Dr. Watts, after hours of research and failures, finally finds what could be a cure for Trixie. Overjoyed and impatient, he takes some samples with him and tries to leave the high school where the victims, infected or not, are being detained. The soldiers, in their infinite wisdom, think he's nuts and try to lock him in with the others. He gets away, but a stampede ensues and he dies in the chaos, along with the cure he found.

By the time David and Judy get to the edge of the guarded perimeter of town, Judy is showing signs of Trixie. She giggles, cries, and babbles - breaking David's heart, but he's determined to get her out of there. He builds a wall of concrete blocks around her and takes the high ground while the soldiers sweep past. Things go wrong, as David kills a couple of patrols while disguised as a soldier. Marauding townspeople begin firing on him and Judy, and Judy is hit, dying in David's arms. David kills a couple of the people, but spares the cop friend of his that claims he didn't recognize him or Judy. Could be true, but at this point, we don't know who's insane. We do know that David is immune, and he does too after an earlier discussion with Judy. Soldiers arrive again, and David goes without a fight. He's taken in, defeated yet defiant. The film ends with the reigning commander, Colonel Peckem, being airlifted out to tend to another possible Trixie breakout in Louisville.

Has the disease spread? Is this the end of the world? What becomes of the small town and its people? It leaves you to decide the answers to those questions, and that's the mark of a fine film if it's done gracefully.

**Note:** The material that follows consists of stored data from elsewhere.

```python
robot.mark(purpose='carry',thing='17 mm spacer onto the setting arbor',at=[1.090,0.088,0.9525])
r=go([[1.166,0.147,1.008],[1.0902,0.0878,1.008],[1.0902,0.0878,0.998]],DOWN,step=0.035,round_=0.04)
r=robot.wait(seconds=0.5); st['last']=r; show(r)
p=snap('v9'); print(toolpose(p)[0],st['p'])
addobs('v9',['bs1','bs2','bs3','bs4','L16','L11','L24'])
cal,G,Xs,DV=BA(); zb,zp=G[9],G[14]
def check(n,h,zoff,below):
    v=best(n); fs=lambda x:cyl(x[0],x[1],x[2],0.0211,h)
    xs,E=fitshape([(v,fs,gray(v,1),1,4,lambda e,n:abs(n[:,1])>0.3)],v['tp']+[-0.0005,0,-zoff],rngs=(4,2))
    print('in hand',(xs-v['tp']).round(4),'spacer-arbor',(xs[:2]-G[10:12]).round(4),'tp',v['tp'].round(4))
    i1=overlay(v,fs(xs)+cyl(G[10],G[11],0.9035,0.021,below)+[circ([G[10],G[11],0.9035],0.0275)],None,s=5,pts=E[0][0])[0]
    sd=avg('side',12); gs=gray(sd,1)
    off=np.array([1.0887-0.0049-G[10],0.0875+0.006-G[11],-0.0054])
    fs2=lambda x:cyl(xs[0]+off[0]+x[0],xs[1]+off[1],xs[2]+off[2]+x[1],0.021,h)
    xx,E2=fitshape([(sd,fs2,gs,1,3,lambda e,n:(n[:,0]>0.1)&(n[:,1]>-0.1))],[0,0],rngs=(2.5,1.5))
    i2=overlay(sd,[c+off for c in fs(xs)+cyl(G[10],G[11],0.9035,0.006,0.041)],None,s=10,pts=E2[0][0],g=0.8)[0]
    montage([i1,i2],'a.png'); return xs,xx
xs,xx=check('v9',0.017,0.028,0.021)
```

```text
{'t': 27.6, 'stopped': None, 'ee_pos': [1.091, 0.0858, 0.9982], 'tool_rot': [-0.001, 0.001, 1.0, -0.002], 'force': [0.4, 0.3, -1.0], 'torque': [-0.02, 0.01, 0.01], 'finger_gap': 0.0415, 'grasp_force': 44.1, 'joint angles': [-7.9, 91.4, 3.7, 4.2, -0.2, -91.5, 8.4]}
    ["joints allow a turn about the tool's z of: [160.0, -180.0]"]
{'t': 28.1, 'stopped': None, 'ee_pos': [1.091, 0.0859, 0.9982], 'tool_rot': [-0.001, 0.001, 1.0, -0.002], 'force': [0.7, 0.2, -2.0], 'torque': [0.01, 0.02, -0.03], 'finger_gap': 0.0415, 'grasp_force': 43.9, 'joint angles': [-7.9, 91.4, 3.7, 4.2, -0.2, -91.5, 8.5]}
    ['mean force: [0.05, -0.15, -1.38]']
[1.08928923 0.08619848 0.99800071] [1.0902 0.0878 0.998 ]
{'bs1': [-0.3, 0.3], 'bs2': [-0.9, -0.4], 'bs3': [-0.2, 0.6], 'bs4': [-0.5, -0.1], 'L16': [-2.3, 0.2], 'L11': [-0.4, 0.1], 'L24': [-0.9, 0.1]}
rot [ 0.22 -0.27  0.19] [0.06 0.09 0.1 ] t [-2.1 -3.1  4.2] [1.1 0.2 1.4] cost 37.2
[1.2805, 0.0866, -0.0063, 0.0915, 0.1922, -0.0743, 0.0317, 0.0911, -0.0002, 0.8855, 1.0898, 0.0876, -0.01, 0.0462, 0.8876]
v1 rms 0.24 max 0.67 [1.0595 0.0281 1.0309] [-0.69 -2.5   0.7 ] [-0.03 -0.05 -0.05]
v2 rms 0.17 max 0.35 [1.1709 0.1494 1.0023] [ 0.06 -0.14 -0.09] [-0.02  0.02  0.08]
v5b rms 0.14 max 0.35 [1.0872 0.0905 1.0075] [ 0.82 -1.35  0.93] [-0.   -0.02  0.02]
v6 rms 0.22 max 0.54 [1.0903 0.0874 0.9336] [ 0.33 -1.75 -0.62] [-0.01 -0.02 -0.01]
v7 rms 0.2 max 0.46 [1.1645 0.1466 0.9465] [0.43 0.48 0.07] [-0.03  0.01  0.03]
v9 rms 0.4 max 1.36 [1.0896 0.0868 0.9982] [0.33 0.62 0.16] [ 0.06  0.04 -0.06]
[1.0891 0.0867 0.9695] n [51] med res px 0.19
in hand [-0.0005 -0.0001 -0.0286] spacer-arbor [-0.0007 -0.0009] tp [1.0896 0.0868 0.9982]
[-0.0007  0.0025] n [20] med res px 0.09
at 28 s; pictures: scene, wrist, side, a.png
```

The military at that point in history wasn't exactly seen as friendly or embraced since Vietnam was still fresh in the minds of the American public. Romero tended to present the military as belligerent, buffoonish, or at the most sympathetic, over-wrought and overworked. Those adjectives could describe different members of the military in the movie, and especially those that command them comfortably from armchairs far away. So, really, the military isn't the bad guy here, it's those in charge of them: the commander-bureaucrats, bewildered and constantly eating snack food.

Indelible images:

* The woman using a broom in the field after a violent uprising.

* The poor priest, immolating himself as soldiers cart away the parishoners he tries to protect.

* The old lady and her knitting needles, providing a bloody greeting to a soldier clearing her house.

* Kathy's last word, an almost enlightened, "Oh."

* Clank's sad end as a soldier's bullet finds his head and he struggles where he sits.

* The montage of soldiers invading homes, rounding up American citizens.

* Judy dying in David's arms.

* David's smirk as he hears the Army lament the fact they hadn't found an immune human yet - he knows, but out of spite, he's not talking.



Well, time to go - certainly hope that Trixie doesn't exist...we have enough problems right now with this zombie plague. Time to land the chopper again and take a break. You all be careful out there - especially you, Mr. Netflix Delivery Guy. I need my movies.

(PS - This movie is currently being remade for release in 2009.)